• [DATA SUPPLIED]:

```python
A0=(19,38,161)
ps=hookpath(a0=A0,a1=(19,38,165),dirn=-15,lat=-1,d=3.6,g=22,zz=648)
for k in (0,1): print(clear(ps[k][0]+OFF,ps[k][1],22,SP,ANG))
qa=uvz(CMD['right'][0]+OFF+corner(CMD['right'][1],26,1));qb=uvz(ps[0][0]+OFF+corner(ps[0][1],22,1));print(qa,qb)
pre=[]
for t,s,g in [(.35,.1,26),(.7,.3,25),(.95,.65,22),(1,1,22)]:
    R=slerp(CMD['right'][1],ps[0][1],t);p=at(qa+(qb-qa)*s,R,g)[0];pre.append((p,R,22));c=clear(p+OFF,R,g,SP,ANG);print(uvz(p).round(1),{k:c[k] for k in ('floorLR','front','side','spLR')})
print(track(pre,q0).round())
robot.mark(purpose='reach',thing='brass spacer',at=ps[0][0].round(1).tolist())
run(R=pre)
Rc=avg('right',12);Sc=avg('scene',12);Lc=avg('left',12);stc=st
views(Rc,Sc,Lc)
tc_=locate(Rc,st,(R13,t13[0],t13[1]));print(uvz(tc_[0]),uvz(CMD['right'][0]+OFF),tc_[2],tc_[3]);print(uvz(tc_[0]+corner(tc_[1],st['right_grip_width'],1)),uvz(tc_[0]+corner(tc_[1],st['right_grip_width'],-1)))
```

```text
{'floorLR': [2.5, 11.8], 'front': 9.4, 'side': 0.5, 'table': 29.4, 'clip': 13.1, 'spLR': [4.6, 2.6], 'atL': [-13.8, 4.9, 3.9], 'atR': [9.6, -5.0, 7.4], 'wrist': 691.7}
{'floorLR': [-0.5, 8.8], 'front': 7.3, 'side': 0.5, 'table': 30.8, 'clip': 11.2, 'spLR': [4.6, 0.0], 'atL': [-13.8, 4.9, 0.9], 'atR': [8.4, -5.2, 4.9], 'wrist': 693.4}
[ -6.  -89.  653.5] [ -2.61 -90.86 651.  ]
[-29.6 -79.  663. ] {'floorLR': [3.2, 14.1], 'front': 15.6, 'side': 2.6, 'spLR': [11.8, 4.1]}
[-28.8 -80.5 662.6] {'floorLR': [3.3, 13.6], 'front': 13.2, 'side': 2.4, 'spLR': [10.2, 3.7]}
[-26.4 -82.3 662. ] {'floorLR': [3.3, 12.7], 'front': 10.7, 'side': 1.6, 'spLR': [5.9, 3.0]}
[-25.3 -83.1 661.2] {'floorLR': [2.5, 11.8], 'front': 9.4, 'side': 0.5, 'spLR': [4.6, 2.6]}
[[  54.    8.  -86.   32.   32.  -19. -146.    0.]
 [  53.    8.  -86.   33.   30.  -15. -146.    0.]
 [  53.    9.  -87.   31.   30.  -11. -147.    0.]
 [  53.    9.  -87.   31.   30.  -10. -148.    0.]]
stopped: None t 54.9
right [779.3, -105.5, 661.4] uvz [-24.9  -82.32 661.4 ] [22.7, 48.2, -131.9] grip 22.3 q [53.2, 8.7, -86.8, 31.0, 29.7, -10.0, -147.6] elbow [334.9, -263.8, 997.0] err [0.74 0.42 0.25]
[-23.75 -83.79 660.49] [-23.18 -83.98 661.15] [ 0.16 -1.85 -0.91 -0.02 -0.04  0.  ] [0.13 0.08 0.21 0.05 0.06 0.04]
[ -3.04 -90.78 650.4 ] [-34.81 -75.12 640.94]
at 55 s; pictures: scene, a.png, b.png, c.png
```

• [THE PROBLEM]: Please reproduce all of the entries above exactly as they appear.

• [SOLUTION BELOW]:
```python
A0=(19,38,161)
ps=hookpath(a0=A0,a1=(19,38,165),dirn=-15,lat=-1,d=3.6,g=22,zz=648)
for k in (0,1): print(clear(ps[k][0]+OFF,ps[k][1],22,SP,ANG))
qa=uvz(CMD['right'][0]+OFF+corner(CMD['right'][1],26,1));qb=uvz(ps[0][0]+OFF+corner(ps[0][1],22,1));print(qa,qb)
pre=[]
for t,s,g in [(.35,.1,26),(.7,.3,25),(.95,.65,22),(1,1,22)]:
    R=slerp(CMD['right'][1],ps[0][1],t);p=at(qa+(qb-qa)*s,R,g)[0];pre.append((p,R,22));c=clear(p+OFF,R,g,SP,ANG);print(uvz(p).round(1),{k:c[k] for k in ('floorLR','front','side','spLR')})
print(track(pre,q0).round())
robot.mark(purpose='reach',thing='brass spacer',at=ps[0][0].round(1).tolist())
run(R=pre)
Rc=avg('right',12);Sc=avg('scene',12);Lc=avg('left',12);stc=st
views(Rc,Sc,Lc)
tc_=locate(Rc,st,(R13,t13[0],t13[1]));print(uvz(tc_[0]),uvz(CMD['right'][0]+OFF),tc_[2],tc_[3]);print(uvz(tc_[0]+corner(tc_[1],st['right_grip_width'],1)),uvz(tc_[0]+corner(tc_[1],st['right_grip_width'],-1)))
```

```text
{'floorLR': [2.5, 11.8], 'front': 9.4, 'side': 0.5, 'table': 29.4, 'clip': 13.1, 'spLR': [4.6, 2.6], 'atL': [-13.8, 4.9, 3.9], 'atR': [9.6, -5.0, 7.4], 'wrist': 691.7}
{'floorLR': [-0.5, 8.8], 'front': 7.3, 'side': 0.5, 'table': 30.8, 'clip': 11.2, 'spLR': [4.6, 0.0], 'atL': [-13.8, 4.9, 0.9], 'atR': [8.4, -5.2, 4.9], 'wrist': 693.4}
[ -6.  -89.  653.5] [ -2.61 -90.86 651.  ]
[-29.6 -79.  663. ] {'floorLR': [3.2, 14.1], 'front': 15.6, 'side': 2.6, 'spLR': [11.8, 4.1]}
[-28.8 -80.5 662.6] {'floorLR': [3.3, 13.6], 'front': 13.2, 'side': 2.4, 'spLR': [10.2, 3.7]}
[-26.4 -82.3 662. ] {'floorLR': [3.3, 12.7], 'front': 10.7, 'side': 1.6, 'spLR': [5.9, 3.0]}
[-25.3 -83.1 661.2] {'floorLR': [2.5, 11.8], 'front': 9.4, 'side': 0.5, 'spLR': [4.6, 2.6]}
[[  54.    8.  -86.   32.   32.  -19. -146.    0.]
 [  53.    8.  -86.   33.   30.  -15. -146.    0.]
 [  53.    9.  -87.   31.   30.  -11. -147.    0.]
 [  53.    9.  -87.   31.   30.  -10. -148.    0.]]
stopped: None t 54.9
right [779.3, -105.5, 661.4] uvz [-24.9  -82.32 661.4 ] [22.7, 48.2, -131.9] grip 22.3 q [53.2, 8.7, -86.8, 31.0, 29.7, -10.0, -147.6] elbow [334.9, -263.8, 997.0] err [0.74 0.42 0.25]
[-23.75 -83.79 660.49] [-23.18 -83.98 661.15] [ 0.16 -1.85 -0.91 -0.02 -0.04  0.  ] [0.13 0.08 0.21 0.05 0.06 0.04]
[ -3.04 -90.78 650.4 ] [-34.81 -75.12 640.94]
at 55 s; pictures: scene, a.png, b.png, c.png
```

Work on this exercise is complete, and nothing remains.